Wednesday, May 9, 2012

I Just Wanted A McMuffin...

Today, I was extremely embarrassed when my hormones got the best of me. I have been eating healthy, as to not gain too much weight, but this morning I was running late and I was hungry. I heard Duffy and Steve talking about egg white McMuffins. When I was training with OC at Bodies in Motion, he talked about them too. So, I thought that would be a perfect breakfast.  Oh, and I could also get an ice tea…
Well, I get to McDonald’s and order an egg white McMuffin and the girl says, “I’m sorry but we can’t make those.” I was so confused. I had so many people tell me that they go to McDonald’s and order egg white McMuffins.  Now she was telling me that the can’t make it for me.  After hearing this, my heart was broken.  I mean here I am, pregnant, hormonal, and dang it, I WANT AN EGG WHITE MCMUFFIN.
You know that moment when you start to feel the tears building up and you know that once you start crying, it won’t stop. I started crying and could not stop. It was so embarrassing.  I was having a monumental breakdown of cataclysmic proportions in the drive thru of my local Golden Arches.  All this, mind you, over something as silly as an egg white McMuffin.  LOL.

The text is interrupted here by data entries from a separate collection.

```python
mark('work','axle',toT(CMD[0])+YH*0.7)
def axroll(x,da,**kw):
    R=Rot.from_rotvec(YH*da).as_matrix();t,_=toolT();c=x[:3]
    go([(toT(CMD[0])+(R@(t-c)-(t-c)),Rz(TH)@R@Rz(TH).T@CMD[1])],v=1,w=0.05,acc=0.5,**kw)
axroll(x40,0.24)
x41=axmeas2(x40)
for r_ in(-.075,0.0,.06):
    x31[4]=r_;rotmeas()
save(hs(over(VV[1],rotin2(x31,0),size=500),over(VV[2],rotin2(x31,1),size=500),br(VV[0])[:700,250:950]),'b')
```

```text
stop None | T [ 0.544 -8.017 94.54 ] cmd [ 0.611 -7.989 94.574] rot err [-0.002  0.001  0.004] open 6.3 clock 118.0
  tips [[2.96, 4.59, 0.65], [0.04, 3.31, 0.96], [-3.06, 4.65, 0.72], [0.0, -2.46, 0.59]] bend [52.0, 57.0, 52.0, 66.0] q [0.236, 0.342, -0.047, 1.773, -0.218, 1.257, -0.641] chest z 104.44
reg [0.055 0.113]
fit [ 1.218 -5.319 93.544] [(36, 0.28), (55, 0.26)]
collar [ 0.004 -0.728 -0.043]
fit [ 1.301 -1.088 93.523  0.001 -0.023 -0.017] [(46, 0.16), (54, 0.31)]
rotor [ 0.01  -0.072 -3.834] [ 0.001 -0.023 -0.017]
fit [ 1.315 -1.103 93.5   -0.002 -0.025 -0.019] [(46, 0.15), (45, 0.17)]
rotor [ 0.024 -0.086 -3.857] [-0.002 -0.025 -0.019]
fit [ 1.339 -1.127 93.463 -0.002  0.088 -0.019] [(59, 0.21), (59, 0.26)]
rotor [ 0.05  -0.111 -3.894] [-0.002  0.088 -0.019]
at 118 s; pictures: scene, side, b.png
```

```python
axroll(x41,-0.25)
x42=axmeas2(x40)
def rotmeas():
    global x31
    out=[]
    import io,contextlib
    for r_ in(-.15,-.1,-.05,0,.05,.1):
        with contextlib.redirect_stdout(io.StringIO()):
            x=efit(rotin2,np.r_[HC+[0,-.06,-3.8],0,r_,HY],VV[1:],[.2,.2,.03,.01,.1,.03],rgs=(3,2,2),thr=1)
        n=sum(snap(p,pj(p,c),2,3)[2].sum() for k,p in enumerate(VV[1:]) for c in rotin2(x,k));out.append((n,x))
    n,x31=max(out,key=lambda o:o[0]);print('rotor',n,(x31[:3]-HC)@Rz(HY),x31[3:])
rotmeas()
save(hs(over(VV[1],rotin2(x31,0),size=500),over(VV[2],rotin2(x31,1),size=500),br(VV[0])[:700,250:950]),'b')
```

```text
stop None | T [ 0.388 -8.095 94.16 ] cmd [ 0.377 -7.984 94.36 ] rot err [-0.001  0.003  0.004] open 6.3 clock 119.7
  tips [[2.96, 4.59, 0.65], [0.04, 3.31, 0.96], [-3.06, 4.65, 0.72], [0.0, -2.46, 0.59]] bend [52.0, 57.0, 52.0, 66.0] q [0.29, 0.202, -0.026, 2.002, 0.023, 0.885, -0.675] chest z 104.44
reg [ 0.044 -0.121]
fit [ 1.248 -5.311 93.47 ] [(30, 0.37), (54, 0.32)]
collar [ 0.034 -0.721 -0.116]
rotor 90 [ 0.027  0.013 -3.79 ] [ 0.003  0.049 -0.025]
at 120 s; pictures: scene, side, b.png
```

Poor Kelsey...she sees it all.

The worst part is, I didn’t have any Kleenex or napkins or anything to clean myself up!  Then there was poor Kelsey.  Kelsey was with me, riding along in the passanger seat, and asked me, “Would you like to borrow my underwear?”  Ha-ha-ha.  Here is my little, sweet daughter who has now watched me break down on more occasions than I care to admit AND she is kind enough to remember the time I wiped my tears with my gym underpants.  Poor thing, she probably thinks this pregnancy has turned me into an emotional, crazy person.
I get to the first window and I tried my hardest not to look at the guy. Ladies, you know, raccoon eyes and slobber are not the prettiest look a woman can show.  I had my sunglasses on but you could still see the smeared makeup underneath. I made it through the second window. Then finally I left. I decided that was going to have to stay away from that McDonald’s for quite some time.  Not because they didn’t have the egg white McMuffin, but rather, I didn’t want them to say, “here comes the quacked out pregnant lady”, the next time I drove up.
            I hope that these emotional hormones go away soon. Not sure I can do this for the next 6 months.